ASX-listed Terrain Minerals looks set to get the rods spinning again at its Smokebush project in Western Australia’s Murchison goldfield. A 3,600-metre reverse circulation drill program is slated to follow up recent “exciting” new gold zones. An additional 3,000 metres of air core drilling is also earmarked to test promising regional coincident gold-arsenic anomalies.
ASX-listed Terrain Minerals looks set to get the rods spinning again at its Smokebush project in Western Australia’s Murchison goldfield. A 3,600-metre reverse circulation, or “RC” drill program is slated to follow up recent “exciting” new gold zones and an additional 3,000m of air core drilling is also earmarked to test promising regional coincident gold-arsenic anomalies.

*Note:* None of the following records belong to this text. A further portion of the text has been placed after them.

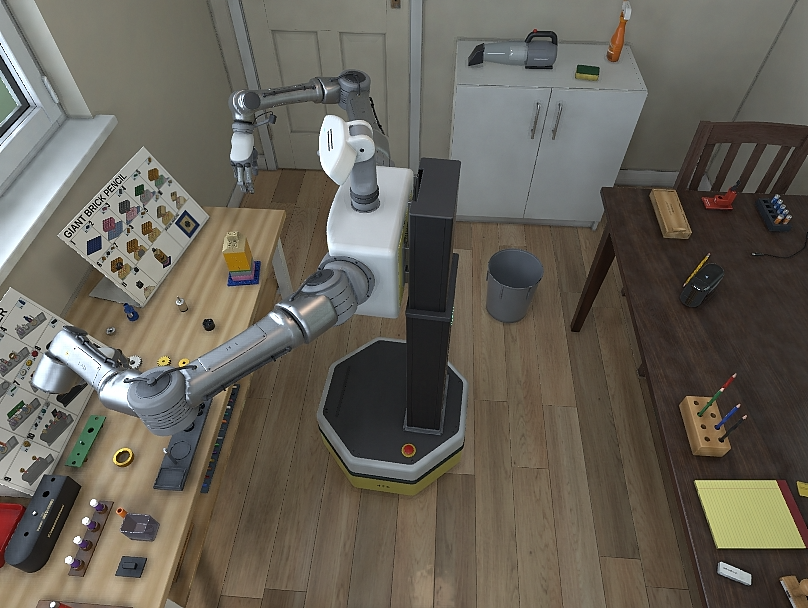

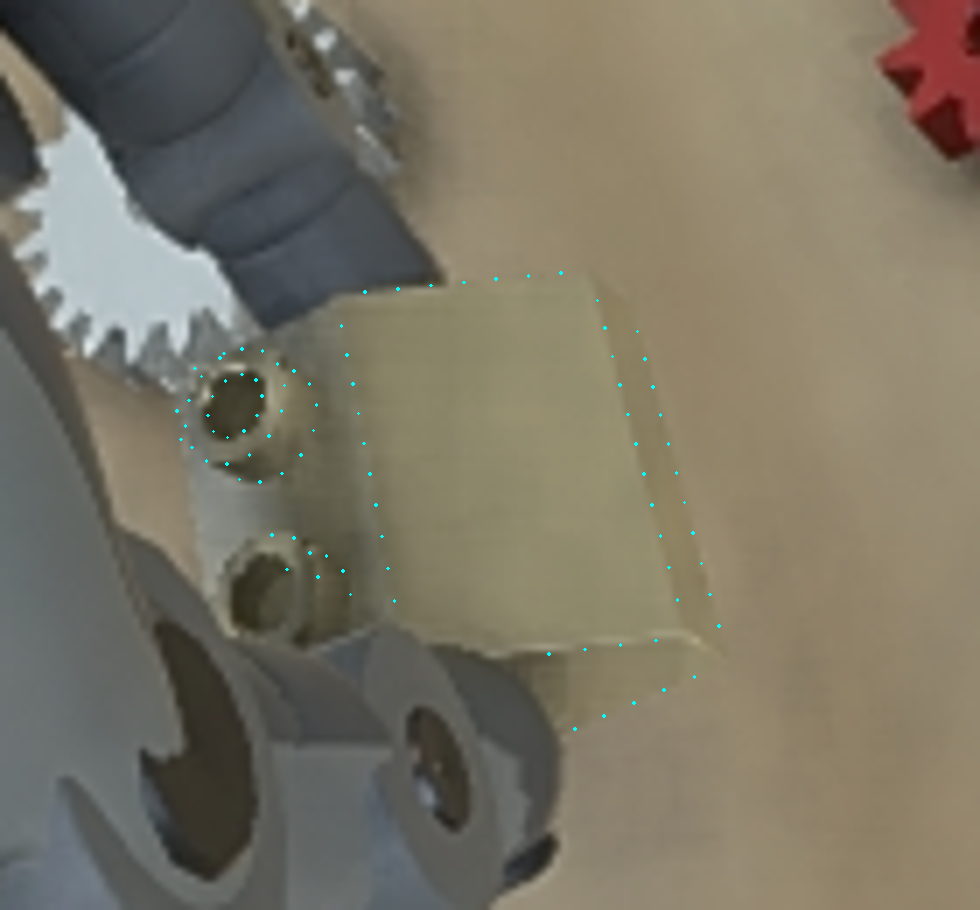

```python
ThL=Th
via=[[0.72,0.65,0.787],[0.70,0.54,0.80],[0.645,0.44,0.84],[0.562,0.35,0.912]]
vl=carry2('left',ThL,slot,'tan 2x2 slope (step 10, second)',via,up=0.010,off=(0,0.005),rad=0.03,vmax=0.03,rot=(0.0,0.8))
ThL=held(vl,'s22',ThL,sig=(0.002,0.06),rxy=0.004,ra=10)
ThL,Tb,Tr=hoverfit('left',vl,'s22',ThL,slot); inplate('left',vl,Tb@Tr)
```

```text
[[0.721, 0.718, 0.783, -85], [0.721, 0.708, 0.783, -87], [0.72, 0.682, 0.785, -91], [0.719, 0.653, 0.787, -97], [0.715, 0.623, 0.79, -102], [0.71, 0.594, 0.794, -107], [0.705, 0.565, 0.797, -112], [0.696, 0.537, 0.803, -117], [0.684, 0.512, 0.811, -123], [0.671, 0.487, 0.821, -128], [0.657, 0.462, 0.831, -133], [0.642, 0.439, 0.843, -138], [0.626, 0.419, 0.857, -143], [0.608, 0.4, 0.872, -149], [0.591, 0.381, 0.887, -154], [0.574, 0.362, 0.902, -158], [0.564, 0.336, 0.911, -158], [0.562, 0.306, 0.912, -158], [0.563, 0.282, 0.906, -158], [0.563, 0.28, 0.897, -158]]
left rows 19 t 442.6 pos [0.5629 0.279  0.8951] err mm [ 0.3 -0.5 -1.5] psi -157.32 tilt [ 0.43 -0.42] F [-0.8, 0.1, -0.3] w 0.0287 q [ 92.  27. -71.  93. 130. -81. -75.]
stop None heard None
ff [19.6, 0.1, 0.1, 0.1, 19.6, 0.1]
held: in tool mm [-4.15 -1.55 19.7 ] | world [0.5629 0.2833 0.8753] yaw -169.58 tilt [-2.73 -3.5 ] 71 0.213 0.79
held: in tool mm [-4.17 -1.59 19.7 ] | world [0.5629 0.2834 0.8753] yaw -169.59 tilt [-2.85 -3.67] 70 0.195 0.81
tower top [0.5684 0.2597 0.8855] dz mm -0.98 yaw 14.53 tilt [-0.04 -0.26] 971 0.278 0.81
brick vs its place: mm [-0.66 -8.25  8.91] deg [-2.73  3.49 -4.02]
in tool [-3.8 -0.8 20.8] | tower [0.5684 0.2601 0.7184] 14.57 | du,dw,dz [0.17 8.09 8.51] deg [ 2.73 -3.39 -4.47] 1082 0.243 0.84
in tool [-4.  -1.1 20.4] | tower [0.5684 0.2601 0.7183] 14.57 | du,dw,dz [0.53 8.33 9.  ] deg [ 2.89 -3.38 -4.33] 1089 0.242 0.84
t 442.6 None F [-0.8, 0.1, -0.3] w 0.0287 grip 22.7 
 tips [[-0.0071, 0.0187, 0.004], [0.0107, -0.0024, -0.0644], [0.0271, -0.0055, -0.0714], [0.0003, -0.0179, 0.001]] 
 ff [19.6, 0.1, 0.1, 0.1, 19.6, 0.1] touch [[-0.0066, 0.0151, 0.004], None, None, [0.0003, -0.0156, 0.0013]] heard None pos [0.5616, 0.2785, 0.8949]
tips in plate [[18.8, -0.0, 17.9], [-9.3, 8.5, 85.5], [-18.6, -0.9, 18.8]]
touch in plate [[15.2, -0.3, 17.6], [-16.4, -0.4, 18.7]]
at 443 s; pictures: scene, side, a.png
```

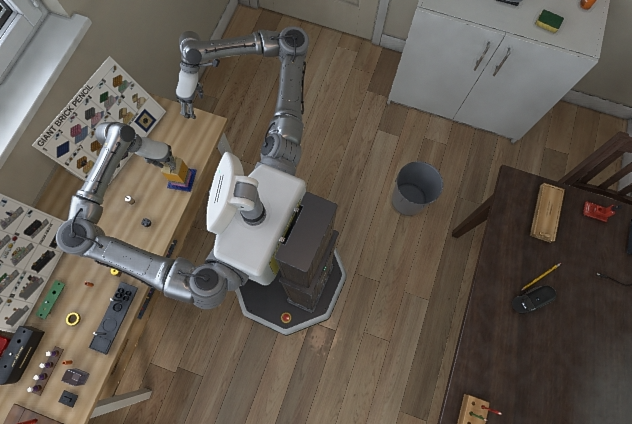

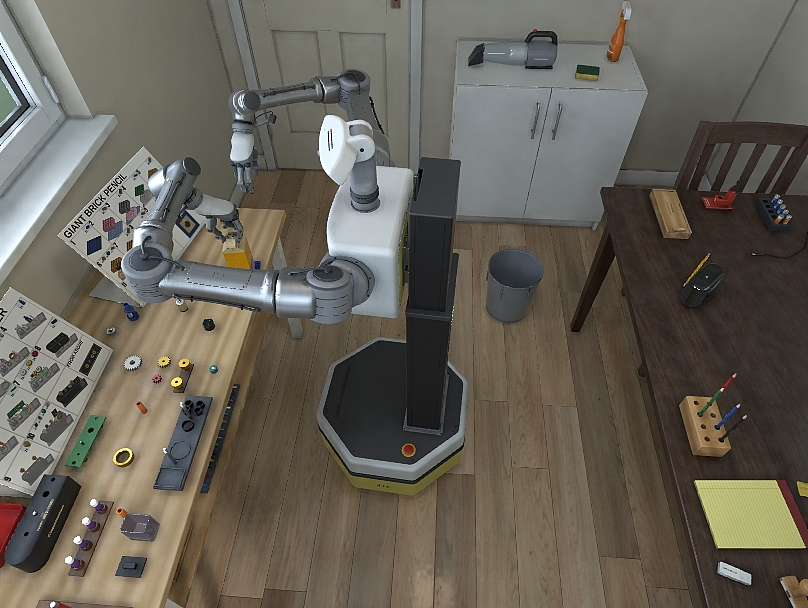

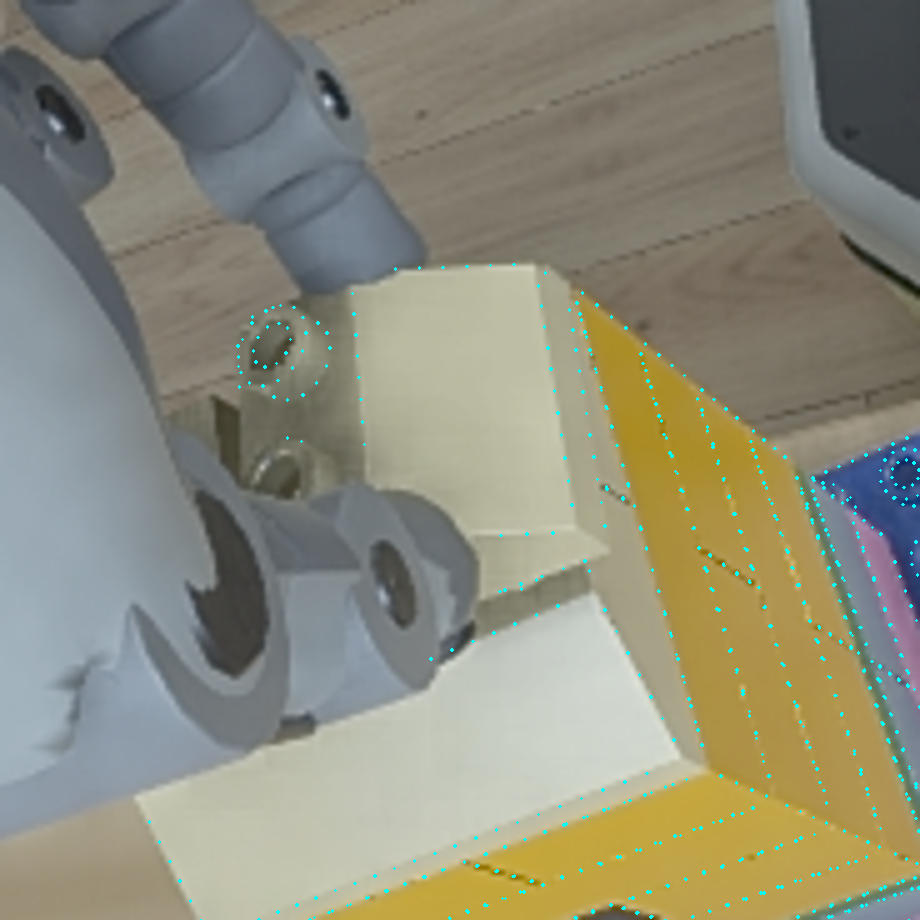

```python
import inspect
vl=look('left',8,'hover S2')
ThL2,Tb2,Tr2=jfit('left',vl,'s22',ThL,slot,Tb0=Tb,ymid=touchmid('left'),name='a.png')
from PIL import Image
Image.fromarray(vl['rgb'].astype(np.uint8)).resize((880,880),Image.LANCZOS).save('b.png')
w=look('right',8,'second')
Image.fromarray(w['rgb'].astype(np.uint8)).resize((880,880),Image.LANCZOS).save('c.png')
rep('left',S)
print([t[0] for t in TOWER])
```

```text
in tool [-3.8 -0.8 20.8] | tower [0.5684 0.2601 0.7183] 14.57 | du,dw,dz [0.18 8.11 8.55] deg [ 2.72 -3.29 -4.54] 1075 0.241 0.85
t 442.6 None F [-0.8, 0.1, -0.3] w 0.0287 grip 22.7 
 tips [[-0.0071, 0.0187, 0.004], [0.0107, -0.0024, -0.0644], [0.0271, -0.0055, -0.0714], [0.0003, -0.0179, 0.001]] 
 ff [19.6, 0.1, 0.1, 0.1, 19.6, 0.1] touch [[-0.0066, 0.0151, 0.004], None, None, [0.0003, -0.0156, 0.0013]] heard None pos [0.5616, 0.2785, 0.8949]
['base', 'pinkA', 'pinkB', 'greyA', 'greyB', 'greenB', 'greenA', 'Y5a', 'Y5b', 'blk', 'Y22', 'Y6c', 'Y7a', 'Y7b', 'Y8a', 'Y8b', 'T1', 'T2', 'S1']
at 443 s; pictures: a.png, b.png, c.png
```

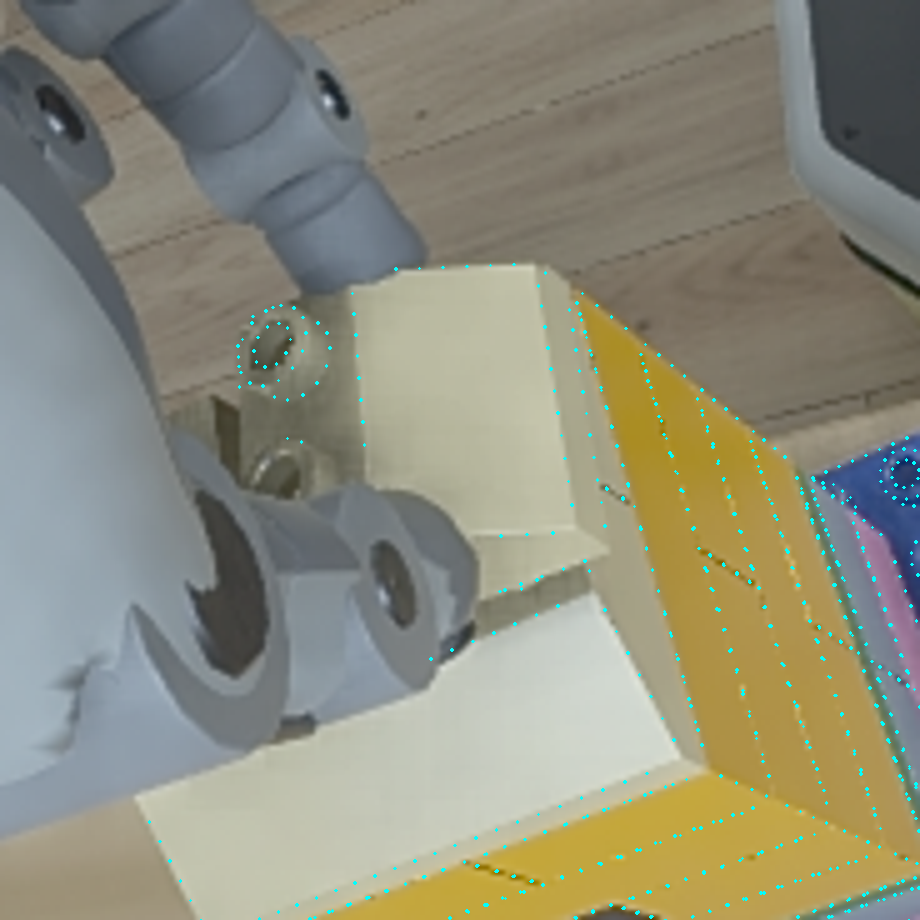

On the back of drilling completed at Terrain’s 80 per cent owned Monza prospect earlier this year, the company has now significantly improved its understanding of the complex structural controls on the gold mineralisation.
Based on the latest results, the company has repositioned and reorientated the target at Monza, extending the known mineralisation a further 400m in the now 700-metre-long mineralised zone.
Gold mineralisation at Monza is located within a north-south trending, east-dipping corridor with a known strike extent of 280m. Initial interpretations indicate mineralisation is plunging to the north and remains open at depth according to the company.
Sparse drilling in the northern limits of the system intercepted numerous significant intercepts including 3m at 2.07 grams per tonne from 87m and 2m at 1.67 g/t from 57m.
An early, back of the envelope calculation indicates about 120,000 tonnes of mineralised material at Monza.
Interestingly, Terrain has also identified a new mineralised zone “Monza North” which appears to be separate to the main Monza trend and on a different orientation. The mineralised structure trends northwest-southeast and dips moderately to the northeast. The company has interpreted the rotation of mineralisation as a fault-tip damage at a termination, or a relay in a step-over zone. Either scenario indicates structural complexity favourable to increased fluid flux.
In layman’s terms, it represents a potential new gold mineralised system that is screaming to be drill tested.
Early drilling at the Monza North prospect uncovered 3m at 1.53 g/t from 39m.
Terrain reported it is also planning a 3,000m air core drilling program to test gold mineralisation at its 100 per cent owned regional Paradise City, T17, Wildflower and T16 West prospects.
Multi-element analysis on 121 samples from the recent RC drilling has identified a correlation between gold and arsenic values. This will likely assist the company in prioritising targets for upcoming drilling.
First up looks to be the T16 West prospect where a large untested arsenic anomaly greater than 140 parts per million arsenic, sits over a historic gold in soil anomaly which returned values over 20 parts per billion. Terrain said air core drilling has been designed to test the bedrock source of the coincident gold-arsenic anomaly.
Another standout regional prospect is Paradise City. Located 4km south of Monza where drilling has hit mineralisation 50m to the east of historical intercepts with new gold sniffs including 1m at 0.85 g/t gold from 14m and 1m at 1.18 g/t from 29m in the same hole.
Terrain believes Paradise City shows geological similarities to Monza. Past drilling at the prospect returned 3m at 2.17 g/t gold from just 10m and 2m at 3.61 g/t from 15m.
Numerous high-grade rock chip samples going up to 49.27 g/t gold have also been reported at Paradise City.
The company’s underexplored Smokebush tenure sits on the Yalgoo greenstone belt, about 350km north of Perth, which hosts the nearby long-running Golden Grove copper-zinc mine, the Minjar gold mining complex and the Mt Mulgine tungsten-gold deposit, highlighting the prospectivity of the region.